ベネディクト様に送られたあと、私は父に連れられて屋敷の応接室へ通された。


 重厚な扉が閉まる。


 ソファへ座るよう促され、私は大人しく腰を下ろした。


 向かいのソファには父が座る。


 その瞬間、侍女のアンナが父の顔色をうかがうように一礼し、静かに部屋を出ていった。


(……え、なんで出ていくの?)


 部屋には沈黙だけが残る。


 息が詰まりそうな空気。


 時計の音だけがやけに大きく聞こえた。


 ――そのとき。


 勢いよく扉が開いた。


「フェリシア!」


「は、はい!」


 突然強く名前を呼ばれ、反射的に返事をしてしまう。


 一人の女性がまっすぐこちらへ歩いてきて、私の隣に腰を下ろした。


(え? なに? なに?)


 そこで気づく。


(アンナ、お母様を呼びに行ってたのね)


 みんな、何を考えているのか分からなすぎる。


「フェリシア……なんて可哀想な子。お母様のことは覚えている?」


「覚えています。でも、うっすらで……すみません」


 本当は違う。


 ある程度は知っている。


 けれど――知らないふりをして生きるしかない。


 バレたら終わりなんだから。


「そうなのね。大丈夫よ。お母様が何とかしてあげるから」


「エレノア、言い過ぎだ。自業自得だ」


 父が冷たく言い放つ。


(……はぁ)


 やっぱり、この人は何を考えているのか分からない。


「ヴィクトル、言い過ぎです。

やっぱりベネディクト様との婚姻なんて、無理だったのよ」


「この結婚は利益になる。互いに利がある話だ」


 父は淡々と続けた。


「ここまで手をかけて育てたのだ。
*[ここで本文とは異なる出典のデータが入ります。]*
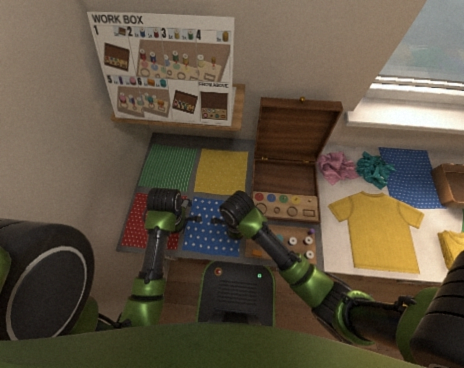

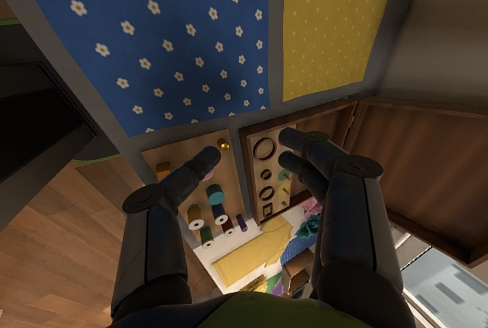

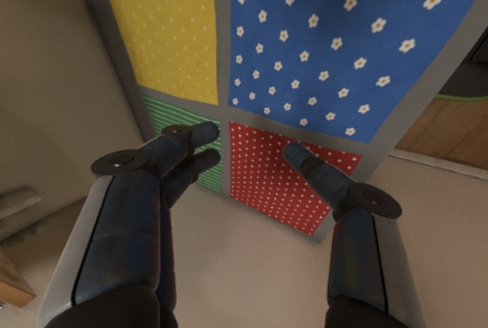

成果がなければ困るだろう」


 胸が少し痛んだ。


「……私が悪いのです」


 自然と口から出た言葉。


 この人の前だと、強く出られない。


(毎日こんな思いをしてたの?)


(……私の推し、強すぎない?)


「ああ、分かっているならいい。さっさと結婚しろ。この家を救ってくれ」


「私は反対です! いつもそうやって!」


 母が立ち上がる。


「フェリシアのことを考えたことがあるの!?」


「あるとも。王太子と婚約し、権力を得て裕福に生きる。未来まで考えているのは私だ」


 言い争いが激しくなる。


 胸がざわつく。


「あの……」


 二人の声の隙間に、そっと言葉を落とした。


「帰ったばかりで、少し疲れてしまって……部屋に戻ってもよろしいでしょうか?」


 母がはっとした顔をする。


「ごめんなさい、フェリシア。あなたの言う通りね。帰ったばかりなのに……」


「では、失礼します」


 部屋を出ると、待っていたアンナが静かに頭を下げた。


「お部屋へご案内いたします」


 私は黙って後をついていく。


 長い廊下を進み、扉の前で止まった。


「こちらでございます」


 扉を開ける。


 ――フェリシアの部屋だった。


(……わ)


 思わず少しテンションが上がる。


(推しの部屋……聖地巡礼じゃん……)


「アンナ、ごめん。少し一人にしてくれる?」


「かしこまりました。お呼びでしたらベルをお鳴らしください」


 静かに扉が閉まる。


 その音を聞いた瞬間、私はベッドへダイブした。


「……はぁぁ……」


 天井を見上げる。


 こんな生活、ずっと続くのは嫌だ。


 言い争う声。


 本音の見えない家族。


 何を考えているのか分からない人たち。


 ――ふと、自分の家族を思い出した。


 あまり覚えていないけれど、よく喧嘩をしていた。


 母は何も教えてくれなかった。


 でも、借金の請求書を見れば分かった。


 父は――母と私を置いて逃げたのだ。


 だから。


 言い争いを見るのは、苦しい。


 私はベッドから起き上がった。


「……うわ」


 思わず声が出た。


 鏡の中に写っているのは、燃えるような赤い髪。

 高校生の私の髪はもっと地味だったのに、今の私はモデルさんみたいに華やかなウェーブがかった赤髪が背中まで流れている。

 しかも、美女。

 大人っぽくて、鼻筋がすっと通っていて、瞳の力がめちゃくちゃ強い。


 まさに、私がゲームで「このビジュアル、神!」って崇めてた、あのフェリシアそのものだった。



(……やば、現実なんだ、これ)



 この圧倒的な美女の顔も、今私が動かしているこの体も。


 そして、さっきの「くそお父さん」に詰め寄られてた、この子のハードな人生も。

 もしこのまま、私がビビって何もしなかったら。

 フェリシアはあの冷え切った家の中で、心を壊して……最後には最悪の結末を迎えてしまう。



(……そんなの、絶対嫌!)


 私は鏡の中のフェリシアの頬を、自分の手でパシッ!と叩いた。気合注入。

 中身はただの高校生だけど。


「ファンが推しを不幸にしてどうするのよ。そんなのファン失格じゃん!」


 鏡の中の「大人な美人」が、私と同じように、負けん気の強い顔で笑った気がした。


 私は勢いよくベルを鳴らした。


「お嬢様、お呼びでしょうか?」


(早っ!? このベルすごい!)


「アンナ、料理室へ案内してくれる?」


「かしこまりました、お嬢様」


 今の私は――


 猪突猛進なんだから。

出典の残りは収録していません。